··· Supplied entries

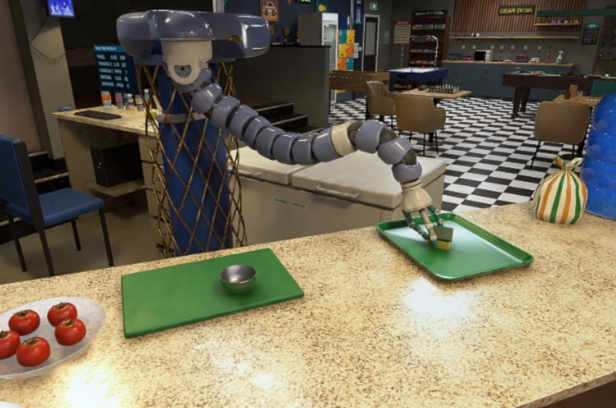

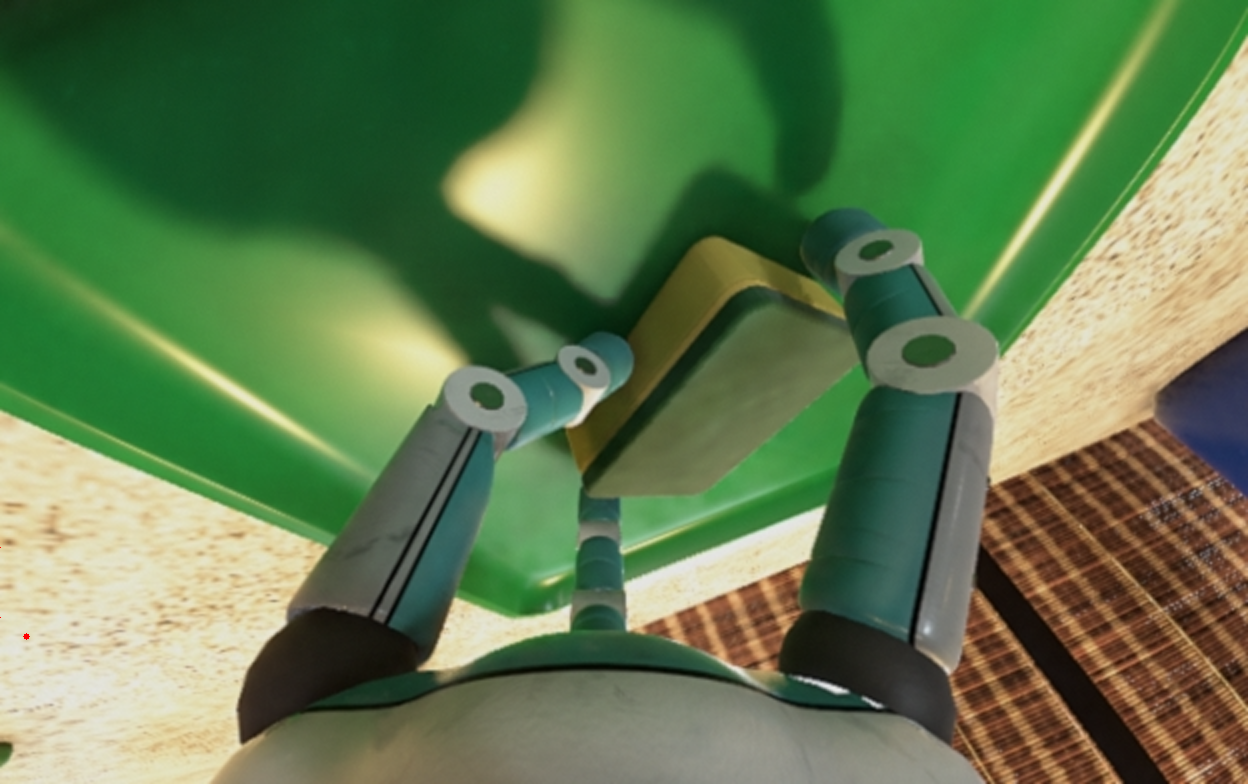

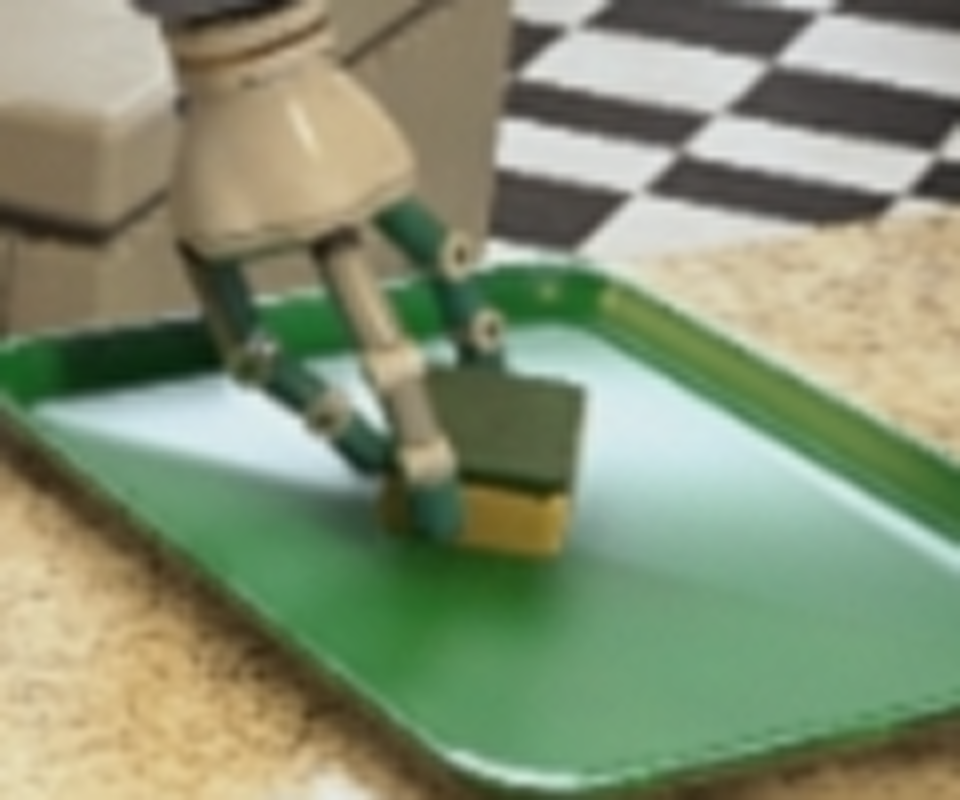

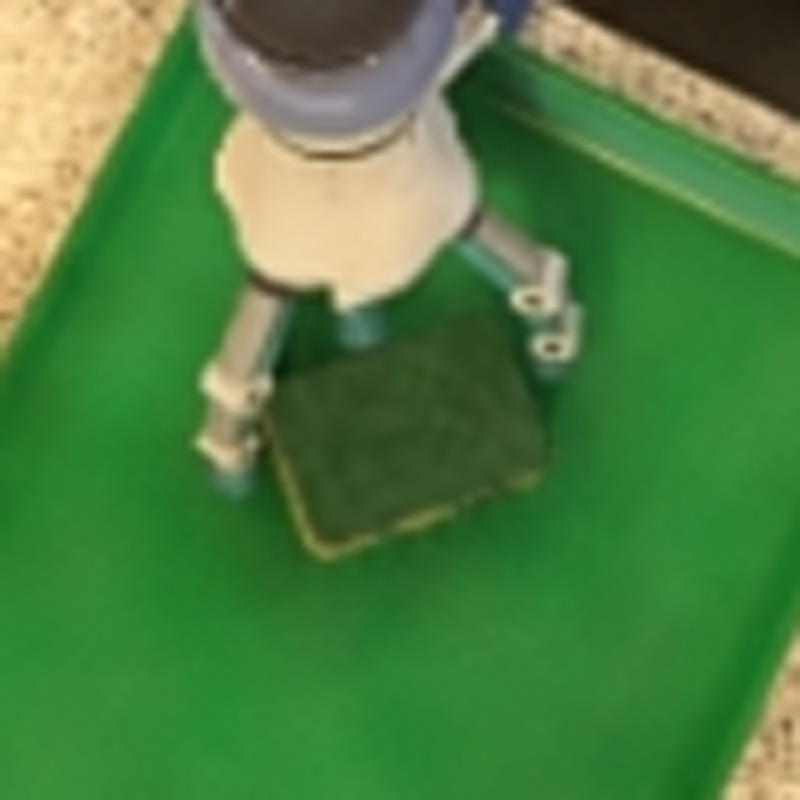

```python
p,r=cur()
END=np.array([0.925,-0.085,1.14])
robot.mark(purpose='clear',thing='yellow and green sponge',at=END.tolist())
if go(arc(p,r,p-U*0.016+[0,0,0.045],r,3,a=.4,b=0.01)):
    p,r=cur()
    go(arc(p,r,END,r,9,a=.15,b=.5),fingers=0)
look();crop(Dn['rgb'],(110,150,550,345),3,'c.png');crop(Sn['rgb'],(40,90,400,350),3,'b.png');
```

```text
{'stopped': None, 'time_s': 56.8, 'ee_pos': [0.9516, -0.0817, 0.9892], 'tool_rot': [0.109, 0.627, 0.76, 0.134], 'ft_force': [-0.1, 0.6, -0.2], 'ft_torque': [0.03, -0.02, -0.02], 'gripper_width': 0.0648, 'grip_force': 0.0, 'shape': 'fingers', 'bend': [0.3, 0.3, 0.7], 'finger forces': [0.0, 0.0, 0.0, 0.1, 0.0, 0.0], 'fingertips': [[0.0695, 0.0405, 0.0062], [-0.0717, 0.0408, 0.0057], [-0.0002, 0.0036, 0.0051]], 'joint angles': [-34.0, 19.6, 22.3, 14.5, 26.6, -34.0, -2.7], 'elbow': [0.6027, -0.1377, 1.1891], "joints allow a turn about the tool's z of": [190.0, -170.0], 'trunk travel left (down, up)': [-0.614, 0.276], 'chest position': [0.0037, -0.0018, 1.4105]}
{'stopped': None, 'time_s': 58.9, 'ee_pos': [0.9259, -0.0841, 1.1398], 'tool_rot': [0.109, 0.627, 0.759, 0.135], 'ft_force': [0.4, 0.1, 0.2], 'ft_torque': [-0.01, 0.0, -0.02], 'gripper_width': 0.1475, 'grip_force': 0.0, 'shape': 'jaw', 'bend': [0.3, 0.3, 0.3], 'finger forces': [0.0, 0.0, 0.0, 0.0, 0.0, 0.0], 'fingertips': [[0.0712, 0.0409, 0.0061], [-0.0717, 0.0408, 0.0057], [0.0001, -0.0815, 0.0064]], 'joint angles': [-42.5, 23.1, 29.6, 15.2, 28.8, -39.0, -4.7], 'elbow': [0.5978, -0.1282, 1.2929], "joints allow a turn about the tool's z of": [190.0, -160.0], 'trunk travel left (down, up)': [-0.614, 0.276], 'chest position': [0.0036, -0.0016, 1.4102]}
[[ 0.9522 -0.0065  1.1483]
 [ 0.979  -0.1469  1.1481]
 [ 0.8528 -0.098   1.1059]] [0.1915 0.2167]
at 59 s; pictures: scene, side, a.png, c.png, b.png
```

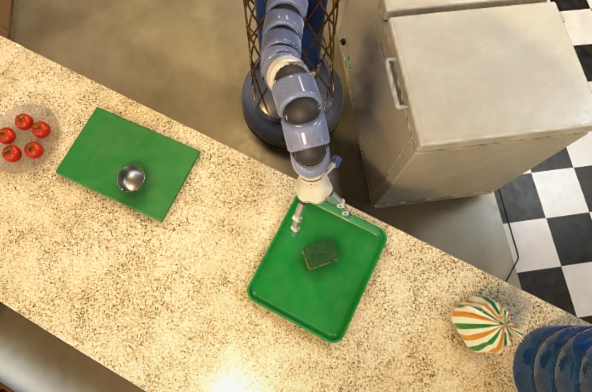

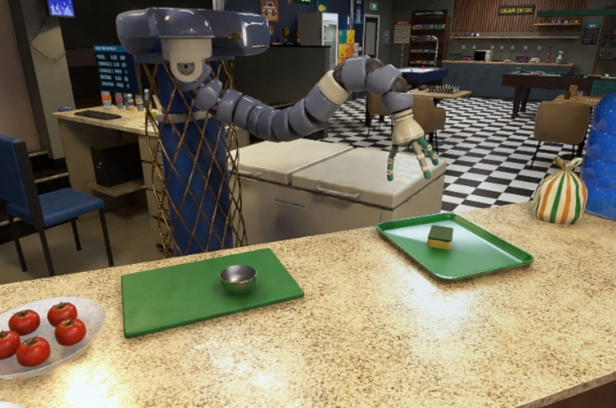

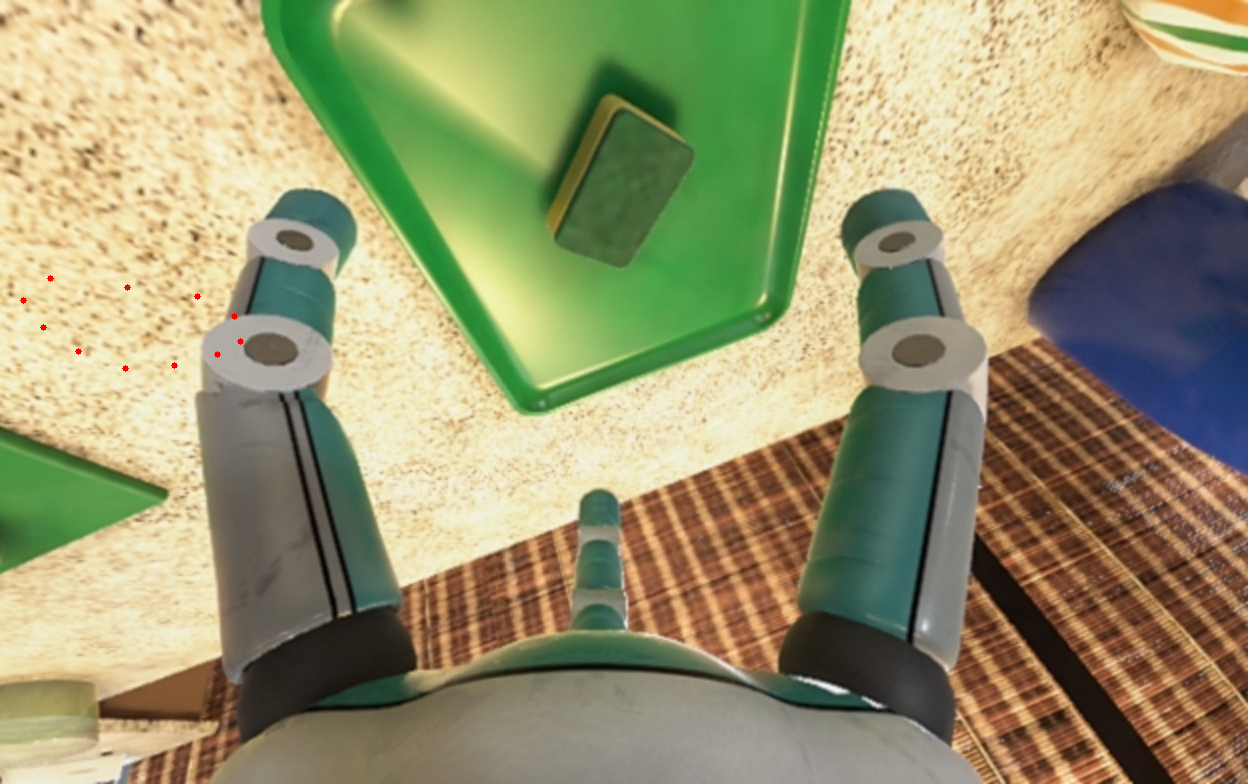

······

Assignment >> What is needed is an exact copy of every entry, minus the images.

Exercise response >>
```python
p,r=cur()
END=np.array([0.925,-0.085,1.14])
robot.mark(purpose='clear',thing='yellow and green sponge',at=END.tolist())
if go(arc(p,r,p-U*0.016+[0,0,0.045],r,3,a=.4,b=0.01)):
    p,r=cur()
    go(arc(p,r,END,r,9,a=.15,b=.5),fingers=0)
look();crop(Dn['rgb'],(110,150,550,345),3,'c.png');crop(Sn['rgb'],(40,90,400,350),3,'b.png');
```

```text
{'stopped': None, 'time_s': 56.8, 'ee_pos': [0.9516, -0.0817, 0.9892], 'tool_rot': [0.109, 0.627, 0.76, 0.134], 'ft_force': [-0.1, 0.6, -0.2], 'ft_torque': [0.03, -0.02, -0.02], 'gripper_width': 0.0648, 'grip_force': 0.0, 'shape': 'fingers', 'bend': [0.3, 0.3, 0.7], 'finger forces': [0.0, 0.0, 0.0, 0.1, 0.0, 0.0], 'fingertips': [[0.0695, 0.0405, 0.0062], [-0.0717, 0.0408, 0.0057], [-0.0002, 0.0036, 0.0051]], 'joint angles': [-34.0, 19.6, 22.3, 14.5, 26.6, -34.0, -2.7], 'elbow': [0.6027, -0.1377, 1.1891], "joints allow a turn about the tool's z of": [190.0, -170.0], 'trunk travel left (down, up)': [-0.614, 0.276], 'chest position': [0.0037, -0.0018, 1.4105]}
{'stopped': None, 'time_s': 58.9, 'ee_pos': [0.9259, -0.0841, 1.1398], 'tool_rot': [0.109, 0.627, 0.759, 0.135], 'ft_force': [0.4, 0.1, 0.2], 'ft_torque': [-0.01, 0.0, -0.02], 'gripper_width': 0.1475, 'grip_force': 0.0, 'shape': 'jaw', 'bend': [0.3, 0.3, 0.3], 'finger forces': [0.0, 0.0, 0.0, 0.0, 0.0, 0.0], 'fingertips': [[0.0712, 0.0409, 0.0061], [-0.0717, 0.0408, 0.0057], [0.0001, -0.0815, 0.0064]], 'joint angles': [-42.5, 23.1, 29.6, 15.2, 28.8, -39.0, -4.7], 'elbow': [0.5978, -0.1282, 1.2929], "joints allow a turn about the tool's z of": [190.0, -160.0], 'trunk travel left (down, up)': [-0.614, 0.276], 'chest position': [0.0036, -0.0016, 1.4102]}
[[ 0.9522 -0.0065  1.1483]
 [ 0.979  -0.1469  1.1481]
 [ 0.8528 -0.098   1.1059]] [0.1915 0.2167]
at 59 s; pictures: scene, side, a.png, c.png, b.png
```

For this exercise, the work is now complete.